トールさんは、男みたいな喋り方をしているが、大人しくしていたらすごく可愛い女の子だ。あの喋り方をなおしてくれたら、めちゃくちゃモテそうなのに・・・


 リーダーのロキさんは、しっかり者の長身でとても綺麗な人だ。人柄もよくとても優しい人。リーダーにふさわしい人である。


 ポロンさんは、無口であまり喋らないが言うべきことはきちんと言う人だ。私が討伐に着いて行くと言った時も、すぐに注意してくれた。ポロンさんは冷静で周りをしっかりとみて、適切な行動を取れる人だと思う。そして、見た目もイメージ通りのエルフだ。スラット背が高く色白の細身の美人である。


 このパーティーの見た目レベルはかなり高い。見た目だけなら、Aランク冒険者にちがいない。この食堂でも男の人達は、チラチラとこちらを見ている。 

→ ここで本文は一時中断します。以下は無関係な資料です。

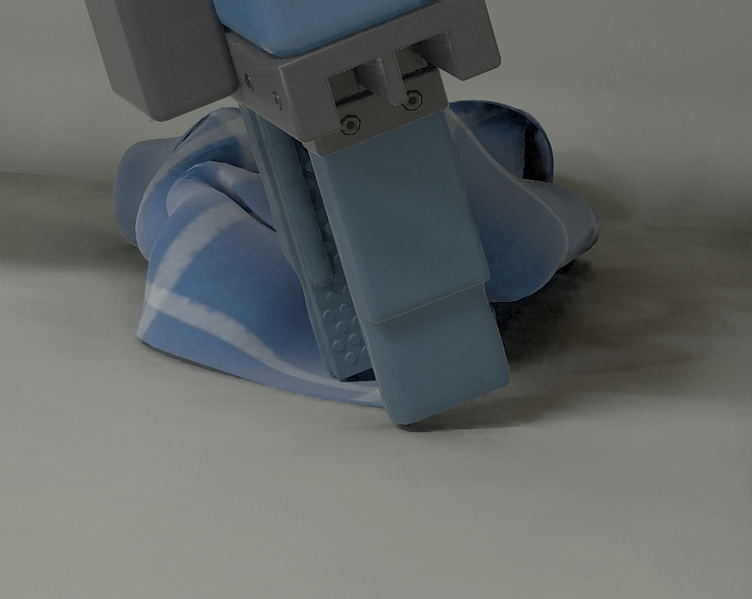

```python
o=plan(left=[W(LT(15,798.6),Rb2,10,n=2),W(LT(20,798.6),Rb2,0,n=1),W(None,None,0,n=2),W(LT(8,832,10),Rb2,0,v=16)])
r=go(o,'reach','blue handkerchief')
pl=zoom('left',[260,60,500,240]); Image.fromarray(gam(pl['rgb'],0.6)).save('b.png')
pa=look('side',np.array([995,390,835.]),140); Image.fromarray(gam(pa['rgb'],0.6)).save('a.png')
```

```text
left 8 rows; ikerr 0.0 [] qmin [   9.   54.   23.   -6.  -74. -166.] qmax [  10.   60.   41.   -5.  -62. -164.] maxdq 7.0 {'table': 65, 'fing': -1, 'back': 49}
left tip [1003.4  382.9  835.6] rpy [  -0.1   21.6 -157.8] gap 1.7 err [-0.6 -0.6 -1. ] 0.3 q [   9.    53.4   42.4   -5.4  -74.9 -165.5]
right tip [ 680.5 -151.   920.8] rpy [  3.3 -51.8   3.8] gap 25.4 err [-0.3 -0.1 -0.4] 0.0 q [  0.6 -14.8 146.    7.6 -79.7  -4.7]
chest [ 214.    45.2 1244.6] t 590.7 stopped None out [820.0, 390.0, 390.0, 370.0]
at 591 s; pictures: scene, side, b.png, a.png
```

 私がパーティーに入ることで、見た目レベルを下げてしまうのが、申し訳ないないくらいだ。



 「はぁーもう食べられない。このへんにしといてやるか」


 「7人前も1人で食べておいて、何をいってるの」


 「そんなに食べたかな?まぁいいじゃないか。明日はベアーウルフの討伐だ。がんばろうぜ」


 「期待してるわ。トール」


 「任せときな」


 「ルシスちゃんうるさくてごめんね。トールは口は悪いけど、ホントはすごく優しくていい子なのよ」


 「わかってます!それににぎやかで楽しかったです」


 「そう言ってくれると嬉しいわ。それじゃあ、明日は早いから、部屋に戻りましょう」



 そうして私達は部屋に戻り、明日にそなえて眠りにつくのであった。


 


 なかなか眠れない。今は23時くらいだ。気分転換に外に散歩にでも行きたいが、誰かが目覚めて、私がいなかったら大騒ぎになるだろう。特にポロンさんにはすごく怒られそうだ。


 魔界に転生してから、いろんな事があった。7大天使様との訓練は楽しかったので、辛い事ばかりではない。でも家族とは5年近くも会えていないので寂しかった。


 でもこの町で、ロキさんに助けてもらいパーティーに入れてもらえた。明日から私の人生は大きく変わるはず。天使様達から授かった能力で異世界を楽しもう。


 そんなに事を考えているうちに、私は眠りついてしまったのである。